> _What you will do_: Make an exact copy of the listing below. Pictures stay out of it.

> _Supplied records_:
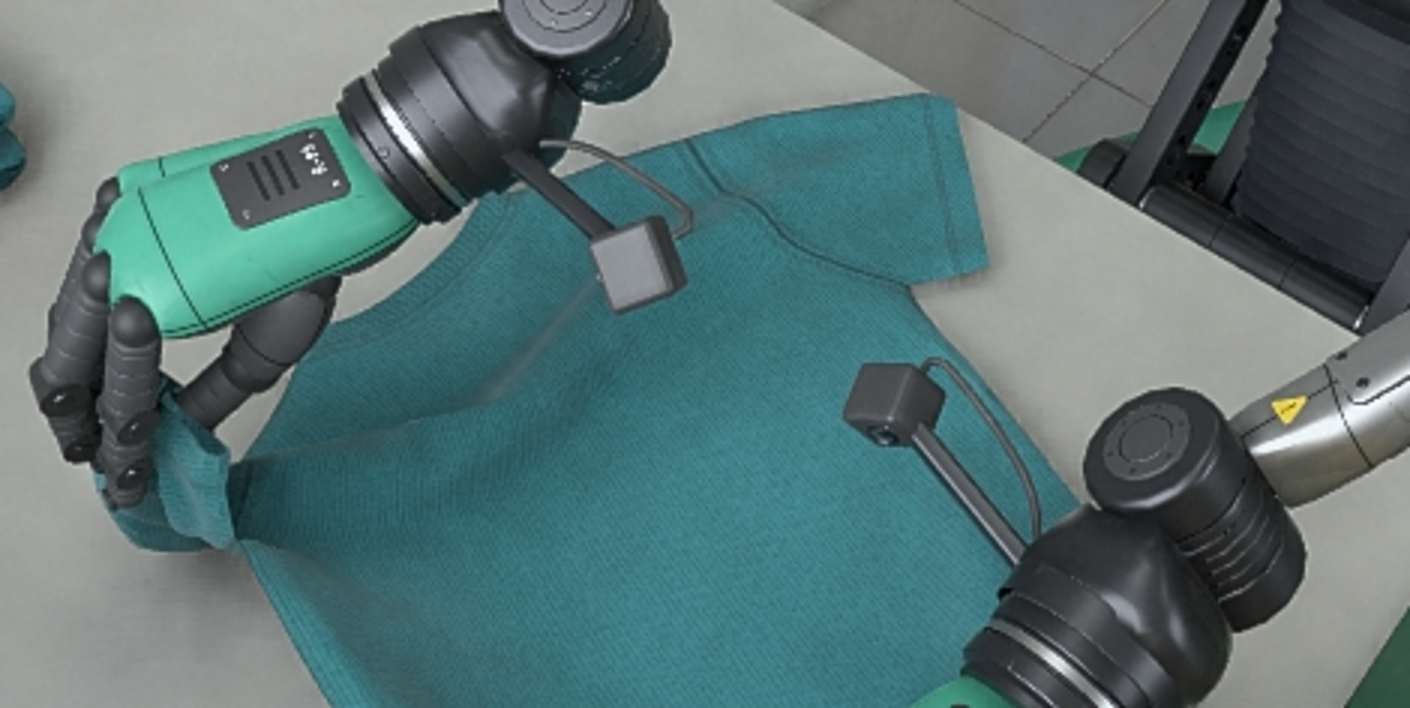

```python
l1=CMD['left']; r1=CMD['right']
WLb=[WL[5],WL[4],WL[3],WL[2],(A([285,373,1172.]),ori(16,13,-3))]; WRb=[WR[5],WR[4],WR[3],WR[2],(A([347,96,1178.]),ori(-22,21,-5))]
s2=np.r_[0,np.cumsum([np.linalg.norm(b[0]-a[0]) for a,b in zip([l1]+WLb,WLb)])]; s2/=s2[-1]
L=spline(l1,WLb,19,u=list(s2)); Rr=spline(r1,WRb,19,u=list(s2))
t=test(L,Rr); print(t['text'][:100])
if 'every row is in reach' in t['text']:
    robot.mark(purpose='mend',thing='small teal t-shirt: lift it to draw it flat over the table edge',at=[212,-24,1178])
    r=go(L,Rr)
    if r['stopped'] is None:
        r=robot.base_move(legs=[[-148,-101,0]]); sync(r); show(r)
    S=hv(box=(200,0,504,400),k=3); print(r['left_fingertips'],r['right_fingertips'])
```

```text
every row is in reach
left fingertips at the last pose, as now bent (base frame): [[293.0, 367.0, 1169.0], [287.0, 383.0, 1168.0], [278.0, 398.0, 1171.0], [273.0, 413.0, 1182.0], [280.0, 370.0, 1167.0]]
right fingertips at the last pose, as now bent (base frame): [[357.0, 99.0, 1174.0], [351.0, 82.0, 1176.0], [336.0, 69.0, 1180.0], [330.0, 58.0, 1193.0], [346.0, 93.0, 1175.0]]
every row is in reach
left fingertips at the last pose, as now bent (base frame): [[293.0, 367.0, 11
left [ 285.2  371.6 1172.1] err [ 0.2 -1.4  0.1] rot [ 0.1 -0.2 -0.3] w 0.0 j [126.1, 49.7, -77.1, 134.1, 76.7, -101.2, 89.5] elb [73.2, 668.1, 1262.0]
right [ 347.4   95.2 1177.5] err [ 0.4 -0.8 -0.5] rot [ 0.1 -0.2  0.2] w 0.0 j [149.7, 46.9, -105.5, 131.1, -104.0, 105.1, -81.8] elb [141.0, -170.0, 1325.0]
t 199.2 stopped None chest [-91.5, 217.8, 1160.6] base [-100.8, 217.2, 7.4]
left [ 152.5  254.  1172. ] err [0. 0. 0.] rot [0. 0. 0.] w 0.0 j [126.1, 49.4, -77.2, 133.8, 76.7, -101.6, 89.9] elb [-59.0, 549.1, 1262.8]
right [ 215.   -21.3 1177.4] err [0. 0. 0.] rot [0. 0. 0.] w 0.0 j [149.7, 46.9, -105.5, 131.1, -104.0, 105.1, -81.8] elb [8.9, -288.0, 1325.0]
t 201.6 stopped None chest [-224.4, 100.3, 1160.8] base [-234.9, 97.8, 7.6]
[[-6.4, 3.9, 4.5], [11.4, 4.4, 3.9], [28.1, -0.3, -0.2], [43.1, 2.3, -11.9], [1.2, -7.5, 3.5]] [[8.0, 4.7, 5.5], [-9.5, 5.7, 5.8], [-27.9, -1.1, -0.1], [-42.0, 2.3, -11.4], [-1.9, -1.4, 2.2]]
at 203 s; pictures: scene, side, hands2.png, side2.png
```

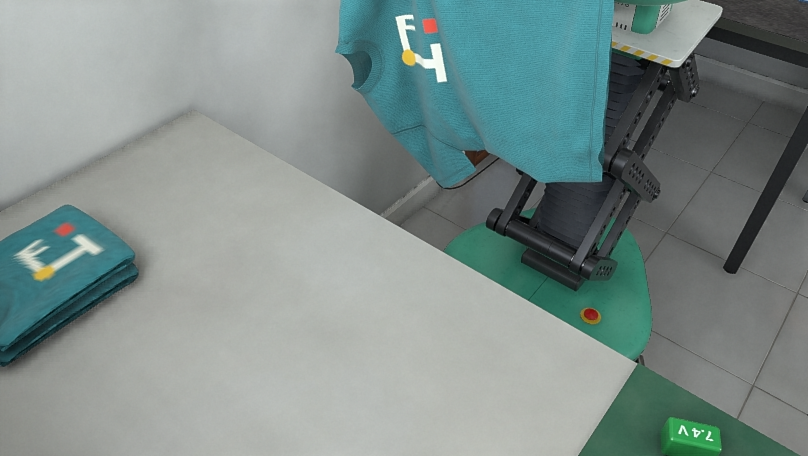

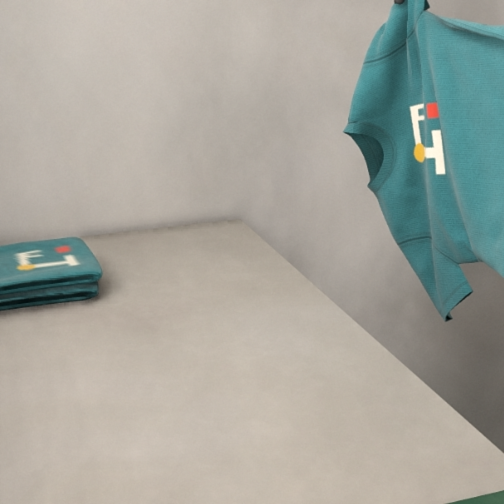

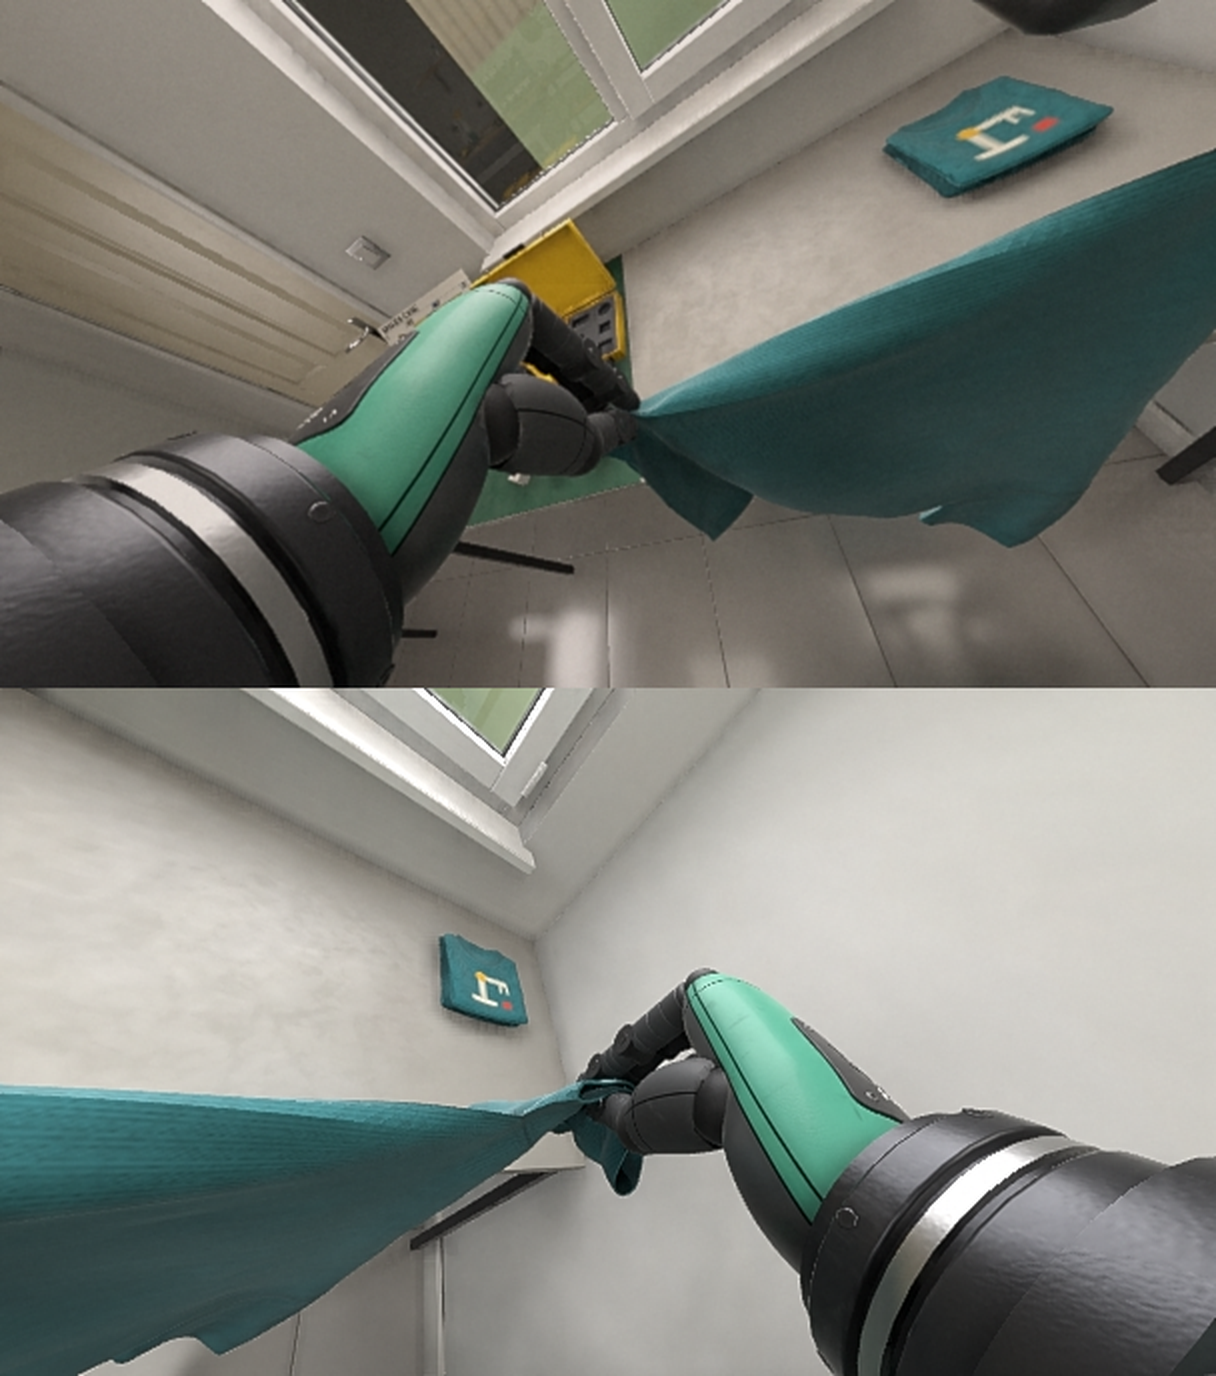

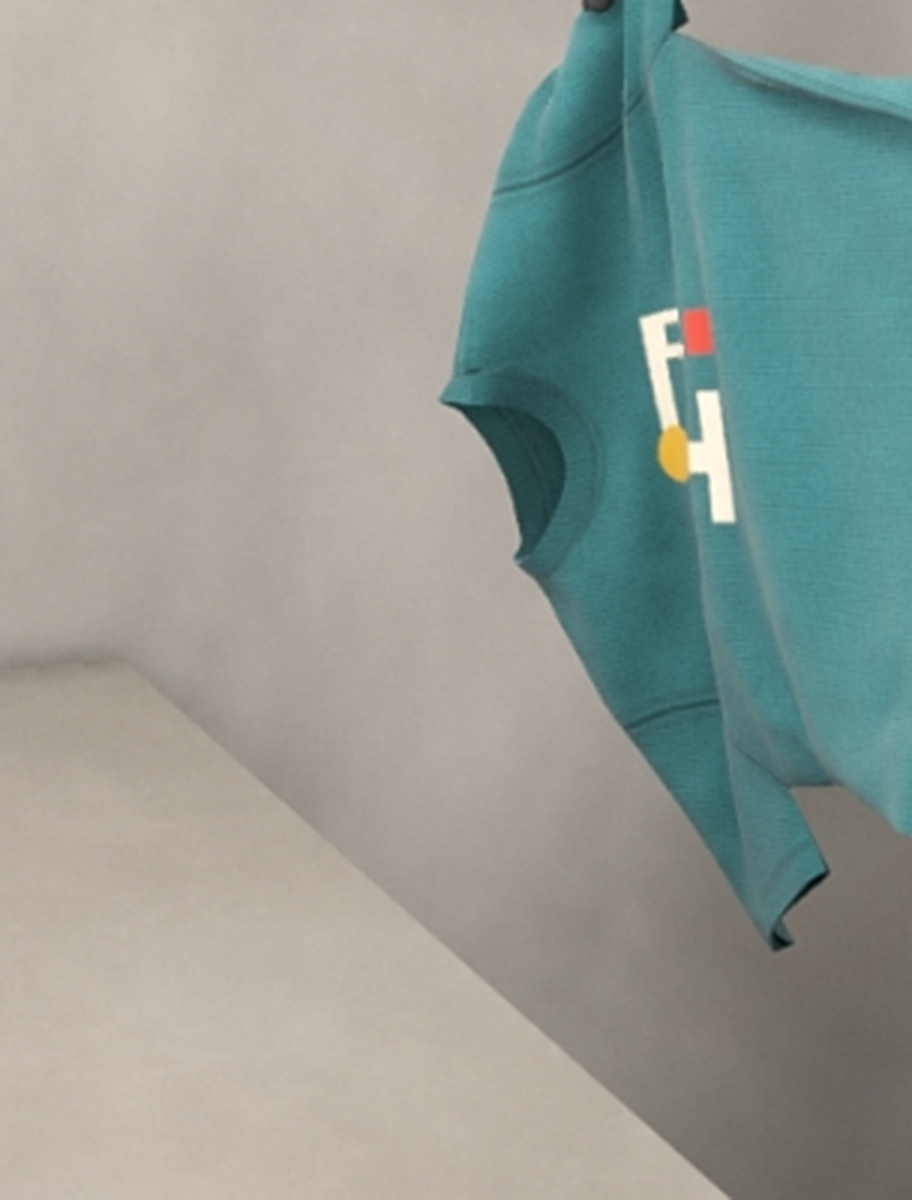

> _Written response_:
```python
l1=CMD['left']; r1=CMD['right']
WLb=[WL[5],WL[4],WL[3],WL[2],(A([285,373,1172.]),ori(16,13,-3))]; WRb=[WR[5],WR[4],WR[3],WR[2],(A([347,96,1178.]),ori(-22,21,-5))]
s2=np.r_[0,np.cumsum([np.linalg.norm(b[0]-a[0]) for a,b in zip([l1]+WLb,WLb)])]; s2/=s2[-1]
L=spline(l1,WLb,19,u=list(s2)); Rr=spline(r1,WRb,19,u=list(s2))
t=test(L,Rr); print(t['text'][:100])
if 'every row is in reach' in t['text']:
    robot.mark(purpose='mend',thing='small teal t-shirt: lift it to draw it flat over the table edge',at=[212,-24,1178])
    r=go(L,Rr)
    if r['stopped'] is None:
        r=robot.base_move(legs=[[-148,-101,0]]); sync(r); show(r)
    S=hv(box=(200,0,504,400),k=3); print(r['left_fingertips'],r['right_fingertips'])
```

```text
every row is in reach
left fingertips at the last pose, as now bent (base frame): [[293.0, 367.0, 1169.0], [287.0, 383.0, 1168.0], [278.0, 398.0, 1171.0], [273.0, 413.0, 1182.0], [280.0, 370.0, 1167.0]]
right fingertips at the last pose, as now bent (base frame): [[357.0, 99.0, 1174.0], [351.0, 82.0, 1176.0], [336.0, 69.0, 1180.0], [330.0, 58.0, 1193.0], [346.0, 93.0, 1175.0]]
every row is in reach
left fingertips at the last pose, as now bent (base frame): [[293.0, 367.0, 11
left [ 285.2  371.6 1172.1] err [ 0.2 -1.4  0.1] rot [ 0.1 -0.2 -0.3] w 0.0 j [126.1, 49.7, -77.1, 134.1, 76.7, -101.2, 89.5] elb [73.2, 668.1, 1262.0]
right [ 347.4   95.2 1177.5] err [ 0.4 -0.8 -0.5] rot [ 0.1 -0.2  0.2] w 0.0 j [149.7, 46.9, -105.5, 131.1, -104.0, 105.1, -81.8] elb [141.0, -170.0, 1325.0]
t 199.2 stopped None chest [-91.5, 217.8, 1160.6] base [-100.8, 217.2, 7.4]
left [ 152.5  254.  1172. ] err [0. 0. 0.] rot [0. 0. 0.] w 0.0 j [126.1, 49.4, -77.2, 133.8, 76.7, -101.6, 89.9] elb [-59.0, 549.1, 1262.8]
right [ 215.   -21.3 1177.4] err [0. 0. 0.] rot [0. 0. 0.] w 0.0 j [149.7, 46.9, -105.5, 131.1, -104.0, 105.1, -81.8] elb [8.9, -288.0, 1325.0]
t 201.6 stopped None chest [-224.4, 100.3, 1160.8] base [-234.9, 97.8, 7.6]
[[-6.4, 3.9, 4.5], [11.4, 4.4, 3.9], [28.1, -0.3, -0.2], [43.1, 2.3, -11.9], [1.2, -7.5, 3.5]] [[8.0, 4.7, 5.5], [-9.5, 5.7, 5.8], [-27.9, -1.1, -0.1], [-42.0, 2.3, -11.4], [-1.9, -1.4, 2.2]]
at 203 s; pictures: scene, side, hands2.png, side2.png
```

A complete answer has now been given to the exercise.